Soon, I succumbed to the inevitable temptation of exchanging watching for playing. In spite of the impending evening gloom and lack of any bodily protection against a hard red ball, the boys insisted I go into bat. I received a few gentle deliveries to start with, got my eye in and played some flowing cover drives. Pleasantly surprised, I started to merrily swing away. This was a major mistake.

The bowling became noticeably faster and more dangerous, probably a good deal more dangerous than anything I encountered in Afghanistan. I felt like I was playing with a matchstick instead of a bat as one heavy swish of thin air followed another. I was getting nowhere near the ever faster hard ball, but it was certainly finding its way past me, through me and into me. My track record with cricket balls, admittedly quite a while ago, was not too inspiring. When I was batting in the nets at school, the ball somehow managed to travel with unexpected velocity straight from the middle of my own bat into the middle of my own mouth. Red was the colour in every sense of the word.

However, Farid made the welcome excuse of bad light on my behalf and insisted that I should come back tomorrow, so I could be properly kitted out with 'helmet and other protection.' How reassuring. Still what price an England call up? Or what price an accident of some description?

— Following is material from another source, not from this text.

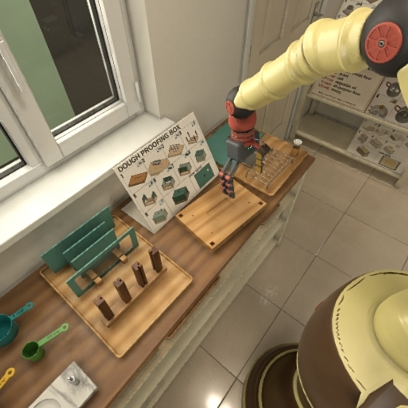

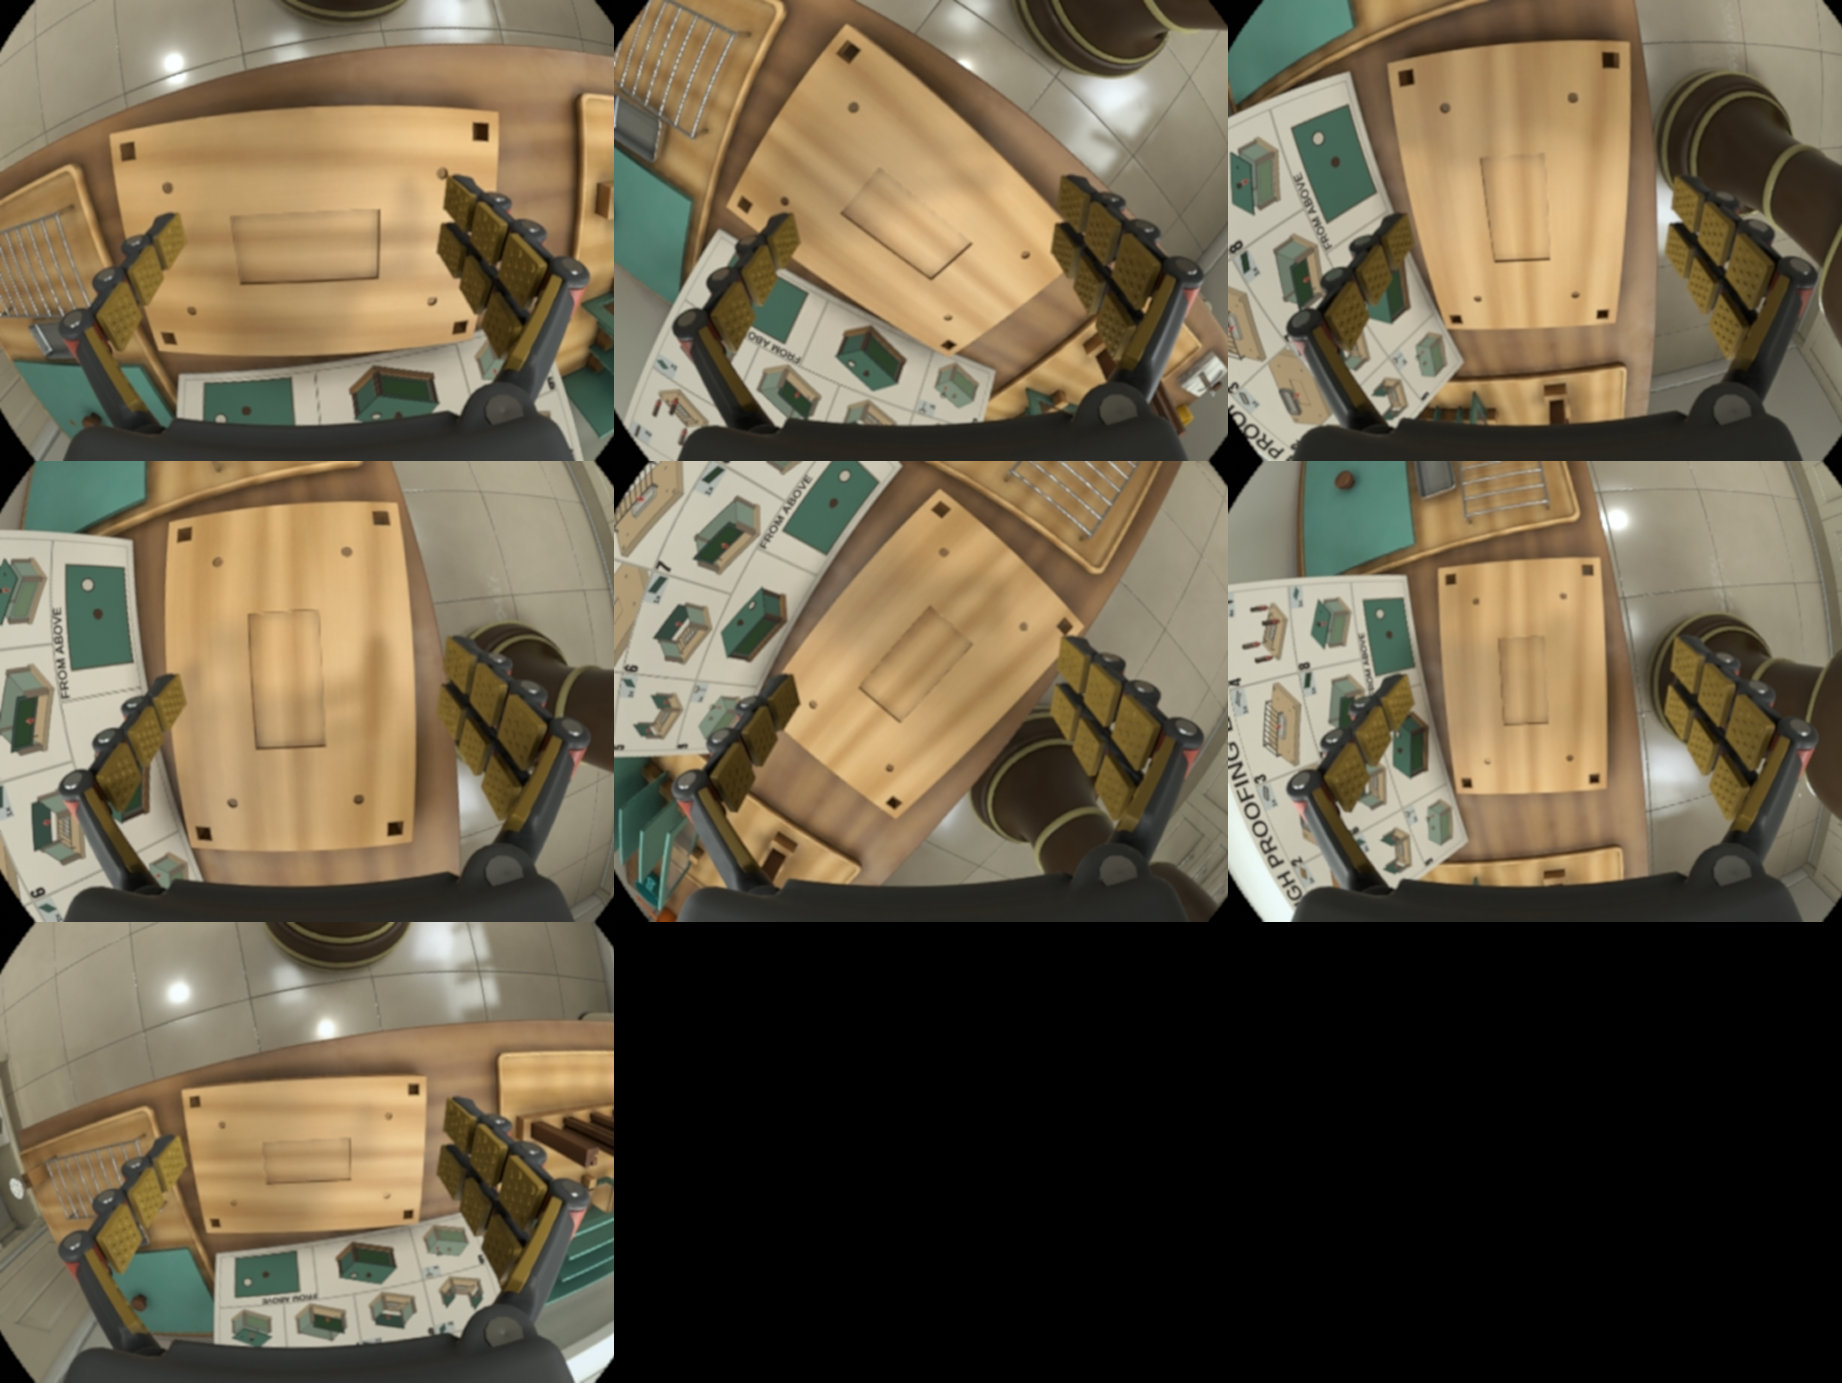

But postponing my cricket experiences for another day would allow me to reflect on some of my first impressions of Peshawar. Back in the old city, I contemplated what I was standing in the middle of. A bursting, bustling feast of the most irresistible temptation.

If you desired safe, secure, organised and comfortable from your travel experiences, this definitely wasn't it. But if you desired vivid, vibrant life, the old city of Peshawar is brimming and bubbling. It demands your attention. An exotic infusion of sights, sounds and smells, which stimulates you to the point of drowsiness. A city where the sequence of events and accompanying dialogue regularly seemed to be like a bad fiction plot. An utterly infectious and strangely intoxicating place, which gets the blood flowing.